Published by Activision and the first game in a proposed series, Titanfall will be releasing for Xbox One, Xbox 360 and PC on March 11th 2014 in North America and March 13th 2014 in Europe. Stay tuned for more details in the coming weeks.


  • dccorona

    This is, in a way, a new version of server technology. I’d take a look at how the Azure server network works, specifically for games, because almost everything you say in this video is untrue.

    1. The servers are free. Microsoft provides them at no cost to the developer. So as long as the Xbox Live (Azure for gaming) server network is still there in a compatible form 20 years from now, Titanfall will still have access to it…for free.

    2. The system is designed to automatically scale. They don’t need to dedicate dozens of servers just to Titanfall.
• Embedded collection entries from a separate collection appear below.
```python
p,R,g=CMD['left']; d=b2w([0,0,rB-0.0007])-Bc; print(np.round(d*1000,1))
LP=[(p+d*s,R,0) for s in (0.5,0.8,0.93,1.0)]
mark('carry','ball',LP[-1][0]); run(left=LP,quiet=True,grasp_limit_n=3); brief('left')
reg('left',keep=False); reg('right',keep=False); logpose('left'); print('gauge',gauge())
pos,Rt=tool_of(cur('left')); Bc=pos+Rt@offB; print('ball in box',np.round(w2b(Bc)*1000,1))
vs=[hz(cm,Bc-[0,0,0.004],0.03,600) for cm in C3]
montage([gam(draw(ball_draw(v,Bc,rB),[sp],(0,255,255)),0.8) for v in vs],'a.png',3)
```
If there are thousands of people playing, the system will allocate servers as necessary to support that many people. 5 years from now, if only a few dozen people are playing, the system can dedicate just the number of servers it needs to handle that, and allow the rest of what originally ran Titanfall to run, say, Titanfall 2. BUT, if suddenly there’s a resurgence, and hundreds of people come back to the game, the system can automatically allocate more server space and scale up server size without people having to do a thing. This is the new aspect of Xbox Live cloud that makes it different from everything else. Since its a central place for all games, it can intelligently manage the number of servers each game gets based on current demand. This means no wasted servers, and makes it cheaper for Microsoft and free for developers.

    • story_teller904

      Look what happened to the games that required GFWL to run..i.e GTA4 for PC no longer work.

    • TheLowEndTheory

      The difference is that Azure is an enterprise service. That means that MS will continue to support it for a stupid number of years, just as they did XP.